Так как идеал девства ничего не содержит в себе, кроме чистого и голого отрицания, недопущения, запрещения брака, то ясно, что он собственно низвергает брак в линию величин, ниже нуля стоящих, но сам стоит над ними бессодержательным нулем. Вот опасная арифметика! Ничего в девстве не содержится, кроме безбрачия, т. е. ничего этот идеал не созидает, а только разрушает семью и этим разрушением живет. Это — паразитический идеал. Читатель видит какие темные тучи сдвигаются над этим идеалом, никогда не разобранным, потому что мы его повторяем, как с детства заученную сказку, кажущуюся правдоподобною от давности повторения. Она не только не правдоподобна, но мучительна, жестока, грозна, опасна. В ее истекших прошлых днях бездна криминального матерьяла, с которым трудно разделаться.
Сколько детей задавлено им (учение о незаконнорожденных детях)! сколько семей разрушено (дела о расторжении браков, счастливых и уже давших иногда потомство, но несоответствию их разным параграфам ‘кормчей’)! скольким разрушенным семьям не дано возможности встать, поправиться (вопрос о разводе).

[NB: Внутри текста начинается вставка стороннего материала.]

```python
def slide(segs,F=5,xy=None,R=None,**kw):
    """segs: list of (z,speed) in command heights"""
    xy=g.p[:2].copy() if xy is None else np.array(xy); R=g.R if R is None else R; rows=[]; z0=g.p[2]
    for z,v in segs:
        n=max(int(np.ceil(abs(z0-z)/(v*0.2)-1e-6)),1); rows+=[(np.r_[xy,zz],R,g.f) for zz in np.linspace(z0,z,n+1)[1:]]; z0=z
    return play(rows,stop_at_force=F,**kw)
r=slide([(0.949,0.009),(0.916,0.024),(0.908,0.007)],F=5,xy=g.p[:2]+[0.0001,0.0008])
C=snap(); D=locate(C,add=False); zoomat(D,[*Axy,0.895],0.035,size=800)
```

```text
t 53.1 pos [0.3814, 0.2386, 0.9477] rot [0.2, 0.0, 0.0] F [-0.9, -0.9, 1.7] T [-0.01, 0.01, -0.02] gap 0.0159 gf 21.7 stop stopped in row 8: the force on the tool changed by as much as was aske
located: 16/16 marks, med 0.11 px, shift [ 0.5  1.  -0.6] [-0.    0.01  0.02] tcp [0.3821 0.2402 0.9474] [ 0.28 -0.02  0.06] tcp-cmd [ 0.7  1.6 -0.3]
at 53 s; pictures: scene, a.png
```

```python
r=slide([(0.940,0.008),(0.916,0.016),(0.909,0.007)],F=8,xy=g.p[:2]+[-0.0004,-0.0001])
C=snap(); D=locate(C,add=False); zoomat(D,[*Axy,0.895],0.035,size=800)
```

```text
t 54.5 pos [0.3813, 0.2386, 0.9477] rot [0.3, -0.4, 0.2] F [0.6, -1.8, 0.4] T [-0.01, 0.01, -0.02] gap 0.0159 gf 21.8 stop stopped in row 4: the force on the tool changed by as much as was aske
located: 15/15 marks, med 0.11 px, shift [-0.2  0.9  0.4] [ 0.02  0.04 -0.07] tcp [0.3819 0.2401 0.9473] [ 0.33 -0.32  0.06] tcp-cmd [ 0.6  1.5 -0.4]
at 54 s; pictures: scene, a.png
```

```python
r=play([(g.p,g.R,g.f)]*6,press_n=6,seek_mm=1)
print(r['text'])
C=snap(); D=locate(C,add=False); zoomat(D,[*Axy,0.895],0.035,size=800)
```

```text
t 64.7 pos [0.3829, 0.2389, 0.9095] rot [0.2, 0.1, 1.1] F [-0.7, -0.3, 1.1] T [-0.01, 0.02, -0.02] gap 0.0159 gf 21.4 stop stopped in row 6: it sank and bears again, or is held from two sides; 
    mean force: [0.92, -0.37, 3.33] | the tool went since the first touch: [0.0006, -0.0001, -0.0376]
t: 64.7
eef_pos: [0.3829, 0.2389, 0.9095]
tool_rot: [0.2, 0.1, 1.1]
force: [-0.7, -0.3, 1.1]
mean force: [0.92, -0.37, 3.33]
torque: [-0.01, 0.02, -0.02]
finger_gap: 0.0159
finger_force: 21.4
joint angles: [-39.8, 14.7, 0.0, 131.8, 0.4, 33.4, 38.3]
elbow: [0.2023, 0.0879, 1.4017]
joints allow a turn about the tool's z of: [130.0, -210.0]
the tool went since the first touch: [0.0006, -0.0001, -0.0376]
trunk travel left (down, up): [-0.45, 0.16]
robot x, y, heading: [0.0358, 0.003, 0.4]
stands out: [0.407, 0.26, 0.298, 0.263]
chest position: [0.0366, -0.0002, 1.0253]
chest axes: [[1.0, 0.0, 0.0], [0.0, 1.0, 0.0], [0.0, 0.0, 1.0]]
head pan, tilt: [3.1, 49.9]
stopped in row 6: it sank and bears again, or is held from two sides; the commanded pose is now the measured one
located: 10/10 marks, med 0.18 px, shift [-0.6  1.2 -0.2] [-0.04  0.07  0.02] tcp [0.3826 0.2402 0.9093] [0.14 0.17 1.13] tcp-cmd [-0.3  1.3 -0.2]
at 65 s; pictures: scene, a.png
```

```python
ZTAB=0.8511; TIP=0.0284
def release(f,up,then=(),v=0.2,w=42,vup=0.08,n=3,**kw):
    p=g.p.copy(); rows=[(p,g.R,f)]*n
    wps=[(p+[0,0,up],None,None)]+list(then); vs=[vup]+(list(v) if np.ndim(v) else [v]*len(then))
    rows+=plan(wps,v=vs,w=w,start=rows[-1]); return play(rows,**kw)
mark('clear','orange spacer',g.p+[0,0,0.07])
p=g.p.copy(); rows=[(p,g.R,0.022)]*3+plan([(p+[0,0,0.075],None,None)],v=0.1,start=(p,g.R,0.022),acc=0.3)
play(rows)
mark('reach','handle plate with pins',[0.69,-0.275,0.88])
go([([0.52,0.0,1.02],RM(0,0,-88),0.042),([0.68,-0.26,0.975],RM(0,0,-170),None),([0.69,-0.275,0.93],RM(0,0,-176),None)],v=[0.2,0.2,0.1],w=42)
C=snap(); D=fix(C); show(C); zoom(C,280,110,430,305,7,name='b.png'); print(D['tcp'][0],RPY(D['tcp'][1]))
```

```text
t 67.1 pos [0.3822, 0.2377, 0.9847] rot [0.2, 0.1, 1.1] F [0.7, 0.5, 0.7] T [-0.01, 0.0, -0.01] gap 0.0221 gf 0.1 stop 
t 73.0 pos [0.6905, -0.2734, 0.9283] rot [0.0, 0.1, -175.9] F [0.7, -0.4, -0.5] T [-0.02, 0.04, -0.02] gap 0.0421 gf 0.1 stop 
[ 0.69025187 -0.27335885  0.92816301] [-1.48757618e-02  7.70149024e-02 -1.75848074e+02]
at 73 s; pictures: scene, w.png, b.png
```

Ищут родников падения семьи! Но управляющий ею принцип — глух к семье, невнимателен, не зряч. Заставьте Поль-де-Кока написать аскетический устав, и вы получите параллель семейного устава, написанного аскетом: он будет отрицателен и разрушителен, каждый его параграф будет начинаться с ‘не’, как и главы пресловутой ‘Кормчей книги’, все начинающиеся тоже с ‘не’, он будет подкапываться под явление, и тем могущественнее, что стоит в роли охранителя его, в положении опекуна с обязательным к нему доверием, между тем как он расхищает имущество опекаемого. Почти все ‘казусы’ брака ведь суть ‘казусы’, ‘дела’ об ‘расторжении брака’, ‘недопущении брака’, ‘незаконности брака’, ‘незаконности детей’ и т. п., и вовсе нет ‘дел’ и ‘казусов’ об оправдании брака, о радости к браку, о сочувствии к детям. Все законодательство о браке есть в сущности законодательство против брака и в пользу безбрачия, бесплодия.
Как нам хотелось бы, чтобы талантливый г. Меньшиков сосредоточил свою заботу на этом опасном положении, очевидно, любимых им ‘Начал жизни’. Белая и черная мышка, как в известной сказке, точат день за днем корень древа жизни, и никто этого не видит, все проходят мимо, все не думают, что, когда оно повалится, — мы все упадем.

КОММЕНТАРИИ

НВип. 1901.25 июля. No 9119. С. 10-11.
‘Кормчая книга’ сборник церковных законов на Руси с XIII в., основанных на византийском церковном праве.